Soudan. Attaque imminente dans le nord du Darfour

COMMUNIQUÉ DE PRESSE

AFR 54/061/2007

Amnesty International a mis en garde, ce mardi 9 octobre, contre une grande offensive des forces armées soudanaises dans le nord du Darfour. Selon l’organisation, de nouvelles attaques meurtrières seraient imminentes.

Amnesty International dispose d’informations selon lesquelles les forces armées soudanaises (FAS) seraient en train de se rassembler en grand nombre dans au moins six localités du nord Darfour, notamment à Tine, Kornoy, Um Baru et Kutum.

Les habitants craignent de nouvelles attaques des forces gouvernementales ou de l’opposition armée avant les pourparlers de paix qui doivent s’ouvrir à Tripoli le 27 octobre.

« La région nord du Darfour est contrôlée par des groupes armés d’opposition et il semble que les forces armées soudanaises aient l’intention d’attaquer cette zone avant le début des pourparlers prévus en Libye d’ici la fin du mois d’octobre
, a déclaré Tawanda Hondora, directeur adjoint du programme Afrique d’Amnesty International. Nous craignons que des civils ne soient une nouvelle fois victimes d’homicides et de déplacements forcés, sans personne pour les protéger. »

Le 8 octobre, plus de 40 civils ont été tués et de nombreux autres blessés lorsque les FAS et des membres des Janjawids ont attaqué Muhajeria, ville située à environ 130 kilomètres à l’ouest de Haskanita. L’attaque était appuyée par un avion Antonov des FAS, peint en blanc, couleur généralement utilisée par les Nations unies. Selon les informations dont nous disposons, l’avion Antonov aurait bombardé la zone avant l’attaque. Des avions Antonov de ce type ont été livrés aux forces armées soudanaises par la Russie, la dernière livraison connue remonte à septembre 2006.

Les habitants ont tenté de fuir, l’attaque a fait de nombreux blessés par balles et éclats d’obus dans le camp de la Mission de l’Union africaine au Soudan (MUAS)basée dans la ville. La partie occidentale de la ville aurait été le théâtre de pillages.

Le Soudan n’a plus le droit depuis 2005 de mener des raids aériens offensifs au-dessus du Darfour et a souvent été critiqué pour avoir peint ses appareils en blanc, couleur généralement utilisée par les Nations unies.

« Le rassemblement de forces dans le nord, l’incendie de Haskanita la première semaine d’octobre et l’attaque du 8 octobre sur Muhajeriya montrent qu’il est vital de faire en sorte que l’UNAMID (Mission conjointe des Nations unies et de l’Union africaine au Darfour) soit déployée au plus vite et qu’elle dispose des ressources nécessaires pour protéger les civils,
a déclaré Tawanda Hondora, directeur adjoint du programme Afrique d’Amnesty International.

« Il n’y a pas de temps à perdre. Tout indique que les populations vivant dans le nord courent un grand danger et que davantage de personnels et d’hélicoptères sous commandement militaire doivent être déployés de toute urgence dans la zone dès que possible. »
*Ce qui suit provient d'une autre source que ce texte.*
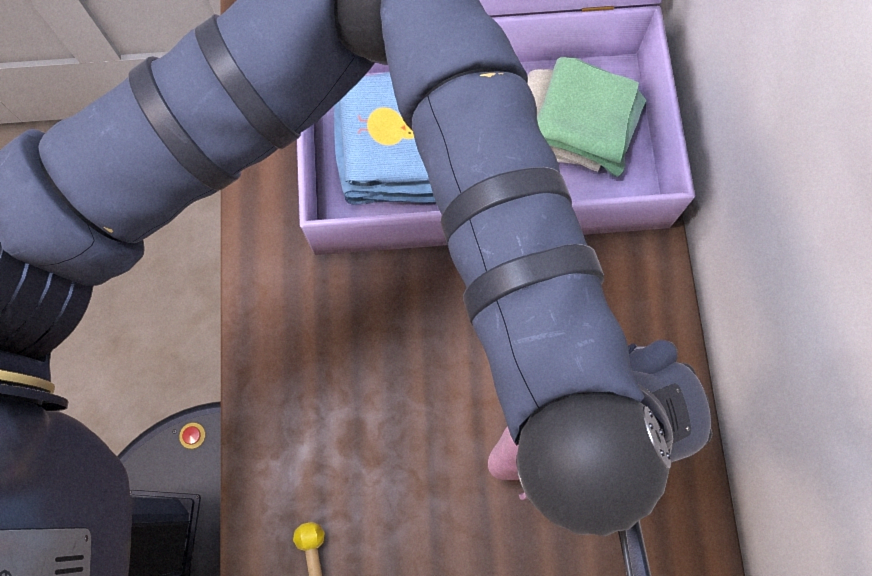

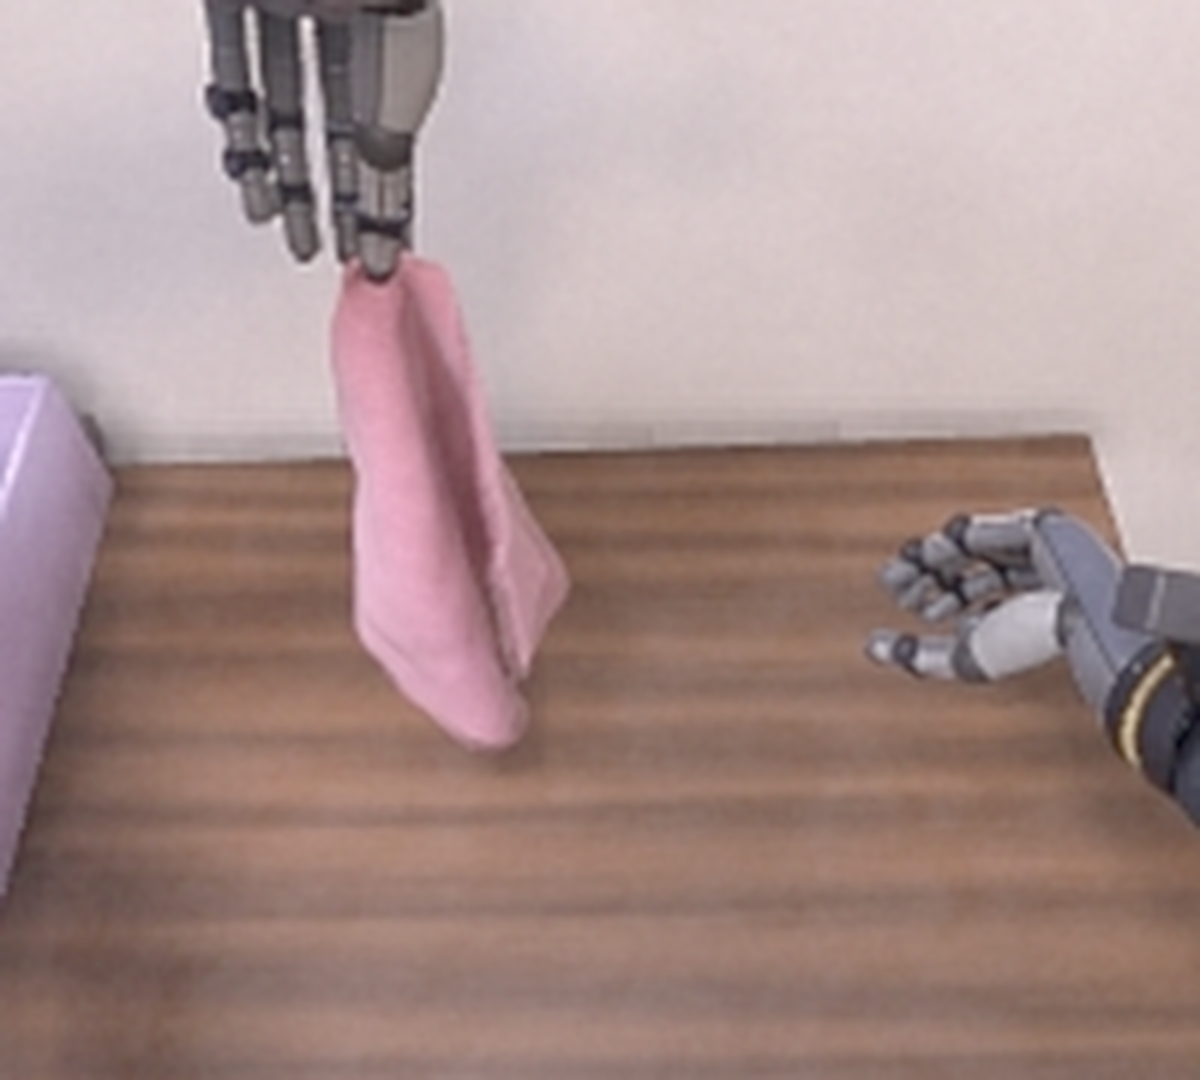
La MUAS manque de personnel et de moyens pour protéger les civils au Darfour. Quelque sept mille membres des forces de maintien de la paix sont censés se trouver sur place, mais en réalité moins de six mille militaires sont répartis de façon dangereusement éparse sur une région de la taille de la France.

Le gouvernement soudanais empêche fréquemment tout mouvement de la MUAS, insistant sur le fait que la situation n’est pas sûre. Les forces de la MUAS ne peuvent emprunter que des hélicoptères affrétés, dont les pilotes refusent souvent de transporter des troupes dans des zones qu’ils considèrent comme peu sûres.

« Ce serait trahir la population du Darfour si, après tant d’efforts pour obtenir le déploiement d’une force des Nations unies, la communauté internationale laissait les forces des Nations unies en butte aux mêmes problèmes que les forces de l’Union africaine - confrontées à l’obstruction du gouvernement soudanais et au manque de volonté de la communauté internationale de lui accorder les moyens nécessaires », a déclaré Tawanda Hondora.


Complément d’information

Personne n’a encore revendiqué la responsabilité de l’attaque du 29 septembre contre des membres de la mission de maintien de la paix de l’Union africaine au Soudan à Haskanita. On soupçonne un groupe armé d’opposition d’en être à l’origine. La ville a été réoccupée par les FAS peu de temps après l’attaque. Les 5 et 6 octobre, cette localité de 750 habitants a été totalement brûlée. Seules la mosquée et l’école seraient encore debout ; même le puit de forage et le réservoir d’eau auraient été criblés de balles et détruits.